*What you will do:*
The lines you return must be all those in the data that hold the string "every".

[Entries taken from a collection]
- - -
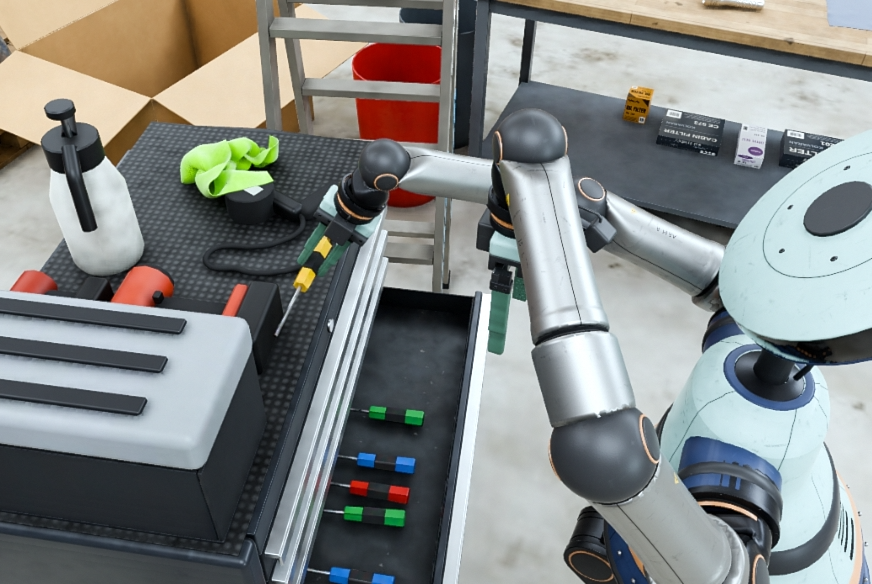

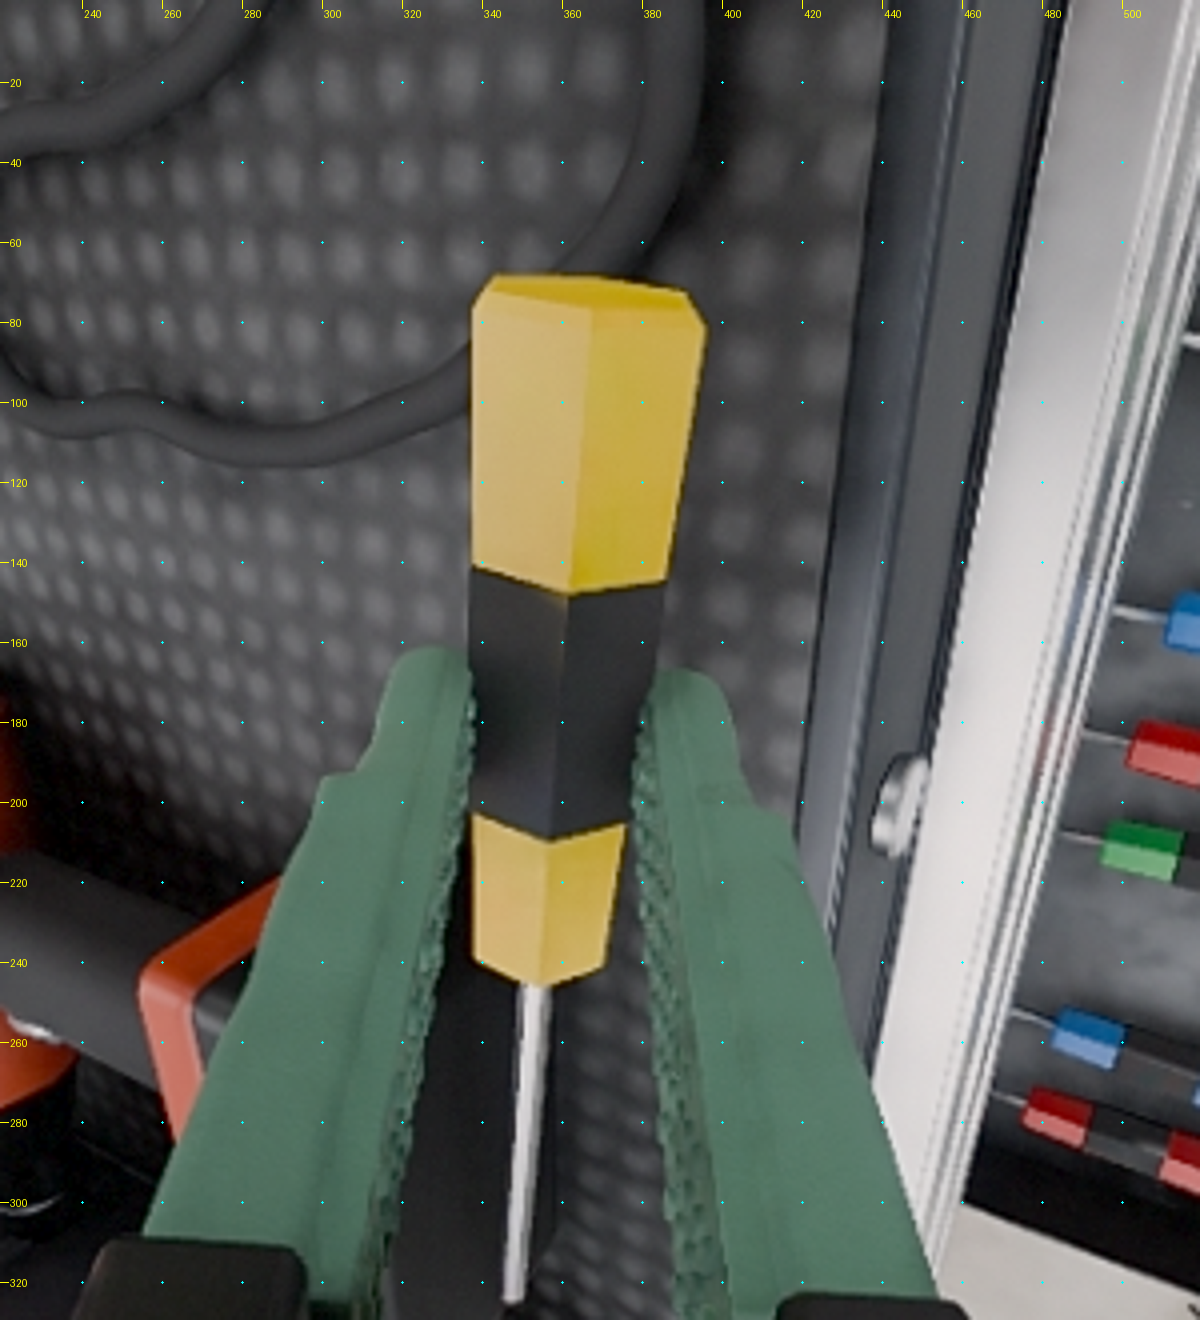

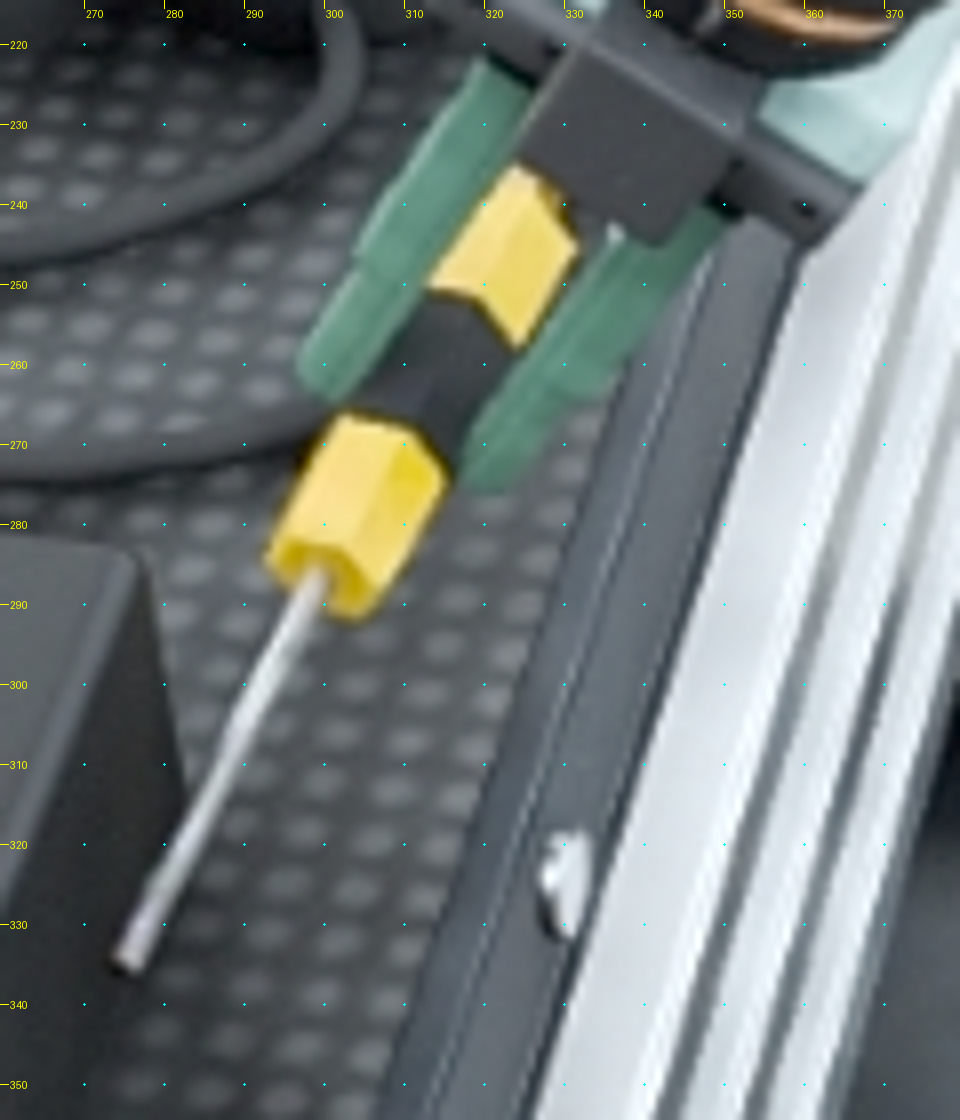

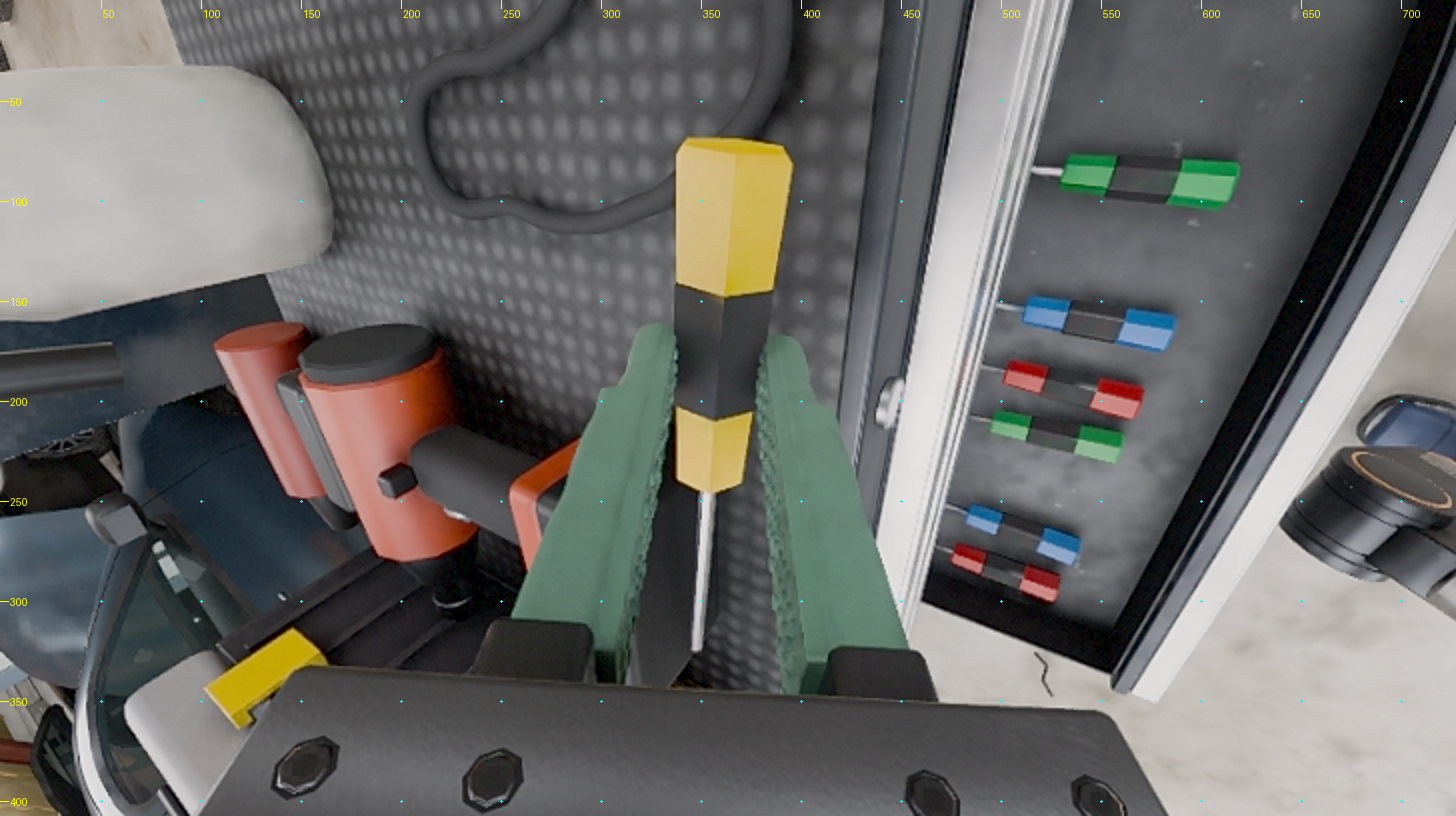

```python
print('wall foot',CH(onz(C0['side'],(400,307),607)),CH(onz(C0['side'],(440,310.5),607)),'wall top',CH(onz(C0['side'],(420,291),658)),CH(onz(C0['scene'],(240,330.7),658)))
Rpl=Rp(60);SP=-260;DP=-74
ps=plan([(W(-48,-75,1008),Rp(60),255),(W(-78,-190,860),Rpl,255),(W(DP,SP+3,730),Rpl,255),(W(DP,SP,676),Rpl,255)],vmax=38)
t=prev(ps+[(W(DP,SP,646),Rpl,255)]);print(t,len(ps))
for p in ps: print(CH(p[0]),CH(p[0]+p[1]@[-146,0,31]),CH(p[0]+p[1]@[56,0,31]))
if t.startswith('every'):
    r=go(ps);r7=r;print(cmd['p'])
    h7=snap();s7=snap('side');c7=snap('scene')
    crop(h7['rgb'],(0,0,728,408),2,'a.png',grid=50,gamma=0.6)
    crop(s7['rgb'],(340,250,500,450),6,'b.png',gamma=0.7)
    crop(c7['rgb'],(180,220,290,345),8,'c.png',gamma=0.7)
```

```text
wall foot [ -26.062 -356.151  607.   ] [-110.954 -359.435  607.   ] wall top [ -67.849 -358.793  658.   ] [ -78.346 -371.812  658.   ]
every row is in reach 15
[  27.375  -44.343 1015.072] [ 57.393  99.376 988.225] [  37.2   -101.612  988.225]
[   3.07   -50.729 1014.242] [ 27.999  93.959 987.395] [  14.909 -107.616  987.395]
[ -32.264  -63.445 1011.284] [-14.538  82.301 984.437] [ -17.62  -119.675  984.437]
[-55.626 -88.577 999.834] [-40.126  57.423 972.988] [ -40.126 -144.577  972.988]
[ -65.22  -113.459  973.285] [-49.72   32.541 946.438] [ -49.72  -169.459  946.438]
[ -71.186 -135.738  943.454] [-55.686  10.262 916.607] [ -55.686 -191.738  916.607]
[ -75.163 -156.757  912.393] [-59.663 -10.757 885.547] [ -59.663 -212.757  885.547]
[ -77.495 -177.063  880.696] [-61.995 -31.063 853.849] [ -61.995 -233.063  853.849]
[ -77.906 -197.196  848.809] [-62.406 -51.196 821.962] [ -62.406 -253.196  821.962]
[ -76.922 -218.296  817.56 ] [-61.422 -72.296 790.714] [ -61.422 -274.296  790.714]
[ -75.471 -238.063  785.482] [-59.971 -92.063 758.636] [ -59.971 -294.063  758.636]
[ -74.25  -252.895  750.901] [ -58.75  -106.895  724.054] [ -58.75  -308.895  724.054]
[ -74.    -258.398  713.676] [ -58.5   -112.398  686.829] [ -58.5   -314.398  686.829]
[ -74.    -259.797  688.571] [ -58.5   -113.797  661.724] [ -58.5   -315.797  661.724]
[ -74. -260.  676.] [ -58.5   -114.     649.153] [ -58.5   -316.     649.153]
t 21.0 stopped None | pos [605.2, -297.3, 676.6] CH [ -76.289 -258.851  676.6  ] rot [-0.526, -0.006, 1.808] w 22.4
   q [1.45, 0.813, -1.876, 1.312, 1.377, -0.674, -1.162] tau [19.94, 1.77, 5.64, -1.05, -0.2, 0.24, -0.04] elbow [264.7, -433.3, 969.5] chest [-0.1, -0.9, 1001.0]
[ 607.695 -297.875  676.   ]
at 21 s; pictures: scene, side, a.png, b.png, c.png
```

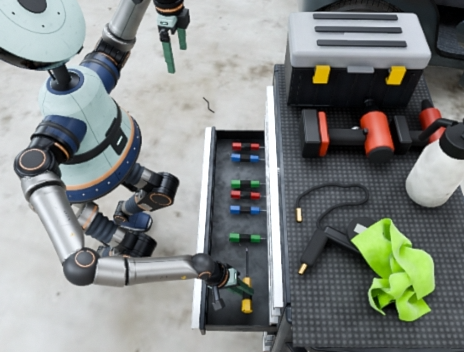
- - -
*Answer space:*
if t.startswith('every'):
every row is in reach 15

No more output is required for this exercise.